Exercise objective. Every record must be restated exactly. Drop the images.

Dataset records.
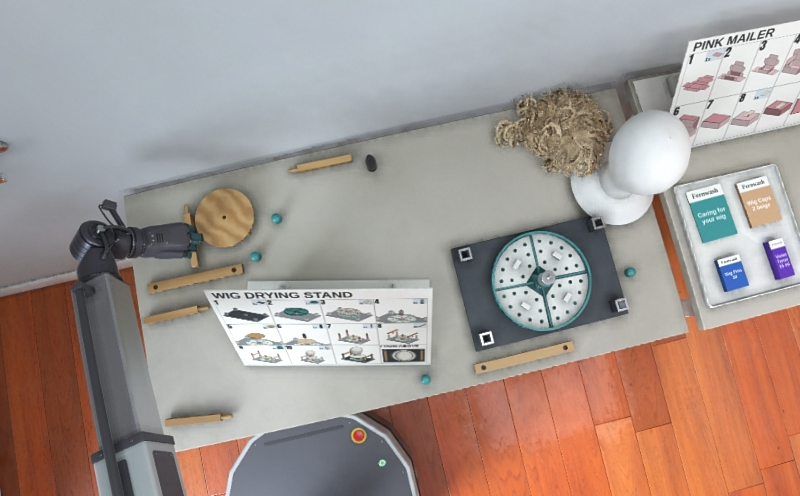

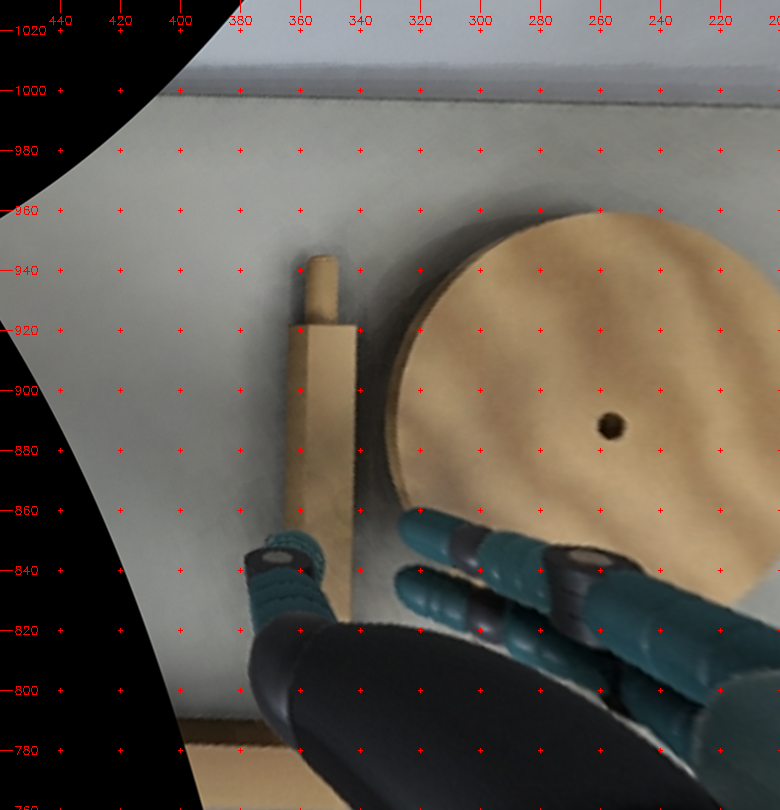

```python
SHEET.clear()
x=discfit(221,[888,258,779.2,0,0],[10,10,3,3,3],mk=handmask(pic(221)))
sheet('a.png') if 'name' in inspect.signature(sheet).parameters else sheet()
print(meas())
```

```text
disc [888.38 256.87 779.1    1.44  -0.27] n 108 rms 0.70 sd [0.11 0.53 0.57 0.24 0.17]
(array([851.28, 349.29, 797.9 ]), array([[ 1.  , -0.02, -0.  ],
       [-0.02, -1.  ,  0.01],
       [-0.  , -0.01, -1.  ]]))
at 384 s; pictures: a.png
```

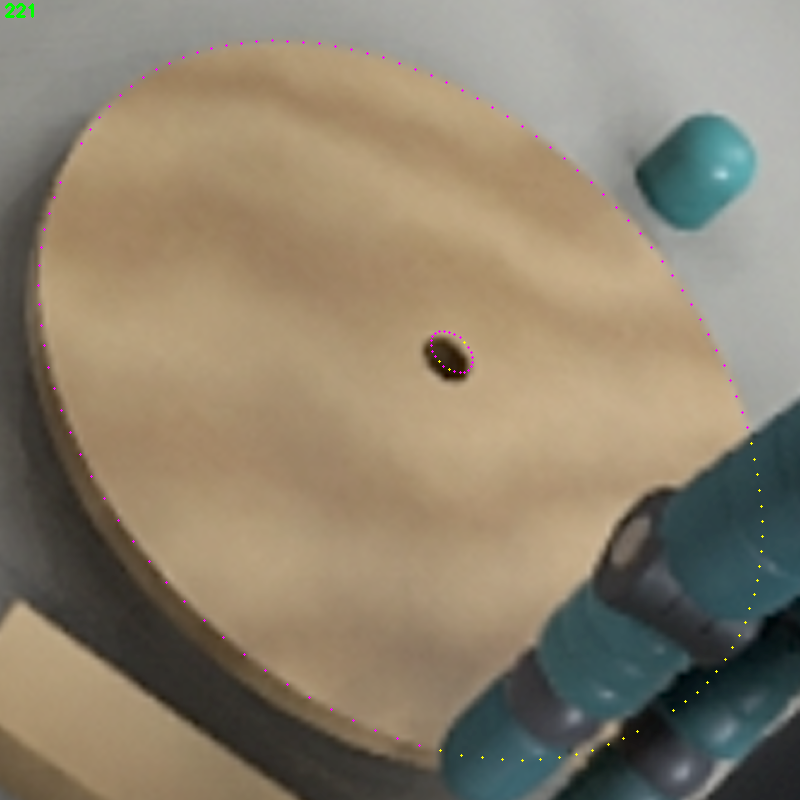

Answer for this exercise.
```python
SHEET.clear()
x=discfit(221,[888,258,779.2,0,0],[10,10,3,3,3],mk=handmask(pic(221)))
sheet('a.png') if 'name' in inspect.signature(sheet).parameters else sheet()
print(meas())
```

```text
disc [888.38 256.87 779.1    1.44  -0.27] n 108 rms 0.70 sd [0.11 0.53 0.57 0.24 0.17]
(array([851.28, 349.29, 797.9 ]), array([[ 1.  , -0.02, -0.  ],
       [-0.02, -1.  ,  0.01],
       [-0.  , -0.01, -1.  ]]))
at 384 s; pictures: a.png
```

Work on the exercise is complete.